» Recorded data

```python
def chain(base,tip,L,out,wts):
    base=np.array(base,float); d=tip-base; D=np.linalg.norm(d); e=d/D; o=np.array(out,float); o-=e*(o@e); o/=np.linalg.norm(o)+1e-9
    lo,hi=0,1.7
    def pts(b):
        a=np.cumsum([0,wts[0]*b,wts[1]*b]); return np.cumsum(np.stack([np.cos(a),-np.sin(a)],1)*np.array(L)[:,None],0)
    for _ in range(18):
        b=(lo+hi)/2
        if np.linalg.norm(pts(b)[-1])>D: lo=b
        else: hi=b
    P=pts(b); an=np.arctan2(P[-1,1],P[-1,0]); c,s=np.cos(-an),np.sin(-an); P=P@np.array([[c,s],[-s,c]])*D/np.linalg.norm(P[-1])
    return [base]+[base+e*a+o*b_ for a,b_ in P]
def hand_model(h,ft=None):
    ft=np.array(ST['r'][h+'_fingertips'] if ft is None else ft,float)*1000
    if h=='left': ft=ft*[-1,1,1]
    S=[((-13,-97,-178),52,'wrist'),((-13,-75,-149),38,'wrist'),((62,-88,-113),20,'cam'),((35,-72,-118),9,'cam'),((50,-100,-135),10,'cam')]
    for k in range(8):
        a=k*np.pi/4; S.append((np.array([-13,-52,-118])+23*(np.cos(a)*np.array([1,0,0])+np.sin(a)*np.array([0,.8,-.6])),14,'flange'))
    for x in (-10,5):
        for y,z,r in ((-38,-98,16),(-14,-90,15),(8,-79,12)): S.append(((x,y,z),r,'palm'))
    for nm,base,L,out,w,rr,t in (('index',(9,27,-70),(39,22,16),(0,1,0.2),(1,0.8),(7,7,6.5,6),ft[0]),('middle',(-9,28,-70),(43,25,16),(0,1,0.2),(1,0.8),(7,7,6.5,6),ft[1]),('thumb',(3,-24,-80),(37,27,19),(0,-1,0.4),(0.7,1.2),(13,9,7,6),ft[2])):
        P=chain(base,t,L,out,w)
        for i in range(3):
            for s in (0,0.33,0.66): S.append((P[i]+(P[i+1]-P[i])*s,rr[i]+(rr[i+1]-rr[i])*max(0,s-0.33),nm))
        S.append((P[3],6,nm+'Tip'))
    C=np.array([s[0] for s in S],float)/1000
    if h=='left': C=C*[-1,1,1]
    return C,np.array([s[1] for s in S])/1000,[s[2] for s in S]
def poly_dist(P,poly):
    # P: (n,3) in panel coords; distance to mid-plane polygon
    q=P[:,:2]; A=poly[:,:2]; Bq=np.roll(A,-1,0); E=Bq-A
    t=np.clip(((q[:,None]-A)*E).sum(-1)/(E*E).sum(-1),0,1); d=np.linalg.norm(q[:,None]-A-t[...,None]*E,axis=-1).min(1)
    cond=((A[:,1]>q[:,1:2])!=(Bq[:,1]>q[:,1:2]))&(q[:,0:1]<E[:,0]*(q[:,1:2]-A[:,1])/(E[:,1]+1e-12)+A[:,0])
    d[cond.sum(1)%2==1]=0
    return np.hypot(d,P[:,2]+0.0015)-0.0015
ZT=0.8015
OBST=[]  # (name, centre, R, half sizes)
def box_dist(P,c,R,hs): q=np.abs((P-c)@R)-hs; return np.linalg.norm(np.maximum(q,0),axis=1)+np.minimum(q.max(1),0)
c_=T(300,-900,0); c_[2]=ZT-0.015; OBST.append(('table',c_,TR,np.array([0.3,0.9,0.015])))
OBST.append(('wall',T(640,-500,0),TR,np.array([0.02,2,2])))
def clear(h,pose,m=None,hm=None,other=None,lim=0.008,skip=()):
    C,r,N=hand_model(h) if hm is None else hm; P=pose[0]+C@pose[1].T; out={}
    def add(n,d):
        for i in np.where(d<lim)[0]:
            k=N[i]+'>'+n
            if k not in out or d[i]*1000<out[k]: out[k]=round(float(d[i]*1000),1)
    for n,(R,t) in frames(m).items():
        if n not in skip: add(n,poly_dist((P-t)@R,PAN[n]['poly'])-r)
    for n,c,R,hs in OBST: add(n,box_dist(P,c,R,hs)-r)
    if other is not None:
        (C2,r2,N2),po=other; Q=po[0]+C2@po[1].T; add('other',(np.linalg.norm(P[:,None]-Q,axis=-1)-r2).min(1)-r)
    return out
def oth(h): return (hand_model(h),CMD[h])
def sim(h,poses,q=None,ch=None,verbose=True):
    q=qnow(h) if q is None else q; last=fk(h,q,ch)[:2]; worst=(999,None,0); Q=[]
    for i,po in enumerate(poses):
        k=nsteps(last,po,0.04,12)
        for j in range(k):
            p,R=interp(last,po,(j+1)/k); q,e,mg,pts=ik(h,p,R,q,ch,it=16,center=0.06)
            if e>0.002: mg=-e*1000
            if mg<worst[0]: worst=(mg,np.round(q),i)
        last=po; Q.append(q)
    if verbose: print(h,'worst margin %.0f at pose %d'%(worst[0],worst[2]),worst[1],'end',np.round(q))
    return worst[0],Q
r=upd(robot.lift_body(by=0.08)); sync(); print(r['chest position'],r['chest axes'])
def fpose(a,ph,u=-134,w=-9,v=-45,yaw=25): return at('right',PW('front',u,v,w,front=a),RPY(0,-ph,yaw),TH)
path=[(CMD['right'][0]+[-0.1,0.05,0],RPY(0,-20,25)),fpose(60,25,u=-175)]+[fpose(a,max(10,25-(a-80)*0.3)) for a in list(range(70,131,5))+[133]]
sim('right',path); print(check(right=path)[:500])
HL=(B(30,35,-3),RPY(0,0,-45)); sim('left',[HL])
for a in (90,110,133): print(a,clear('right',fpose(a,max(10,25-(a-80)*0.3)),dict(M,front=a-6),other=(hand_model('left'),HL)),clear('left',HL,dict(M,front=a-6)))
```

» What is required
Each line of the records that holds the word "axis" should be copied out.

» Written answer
    t=np.clip(((q[:,None]-A)*E).sum(-1)/(E*E).sum(-1),0,1); d=np.linalg.norm(q[:,None]-A-t[...,None]*E,axis=-1).min(1)
def box_dist(P,c,R,hs): q=np.abs((P-c)@R)-hs; return np.linalg.norm(np.maximum(q,0),axis=1)+np.minimum(q.max(1),0)
        (C2,r2,N2),po=other; Q=po[0]+C2@po[1].T; add('other',(np.linalg.norm(P[:,None]-Q,axis=-1)-r2).min(1)-r)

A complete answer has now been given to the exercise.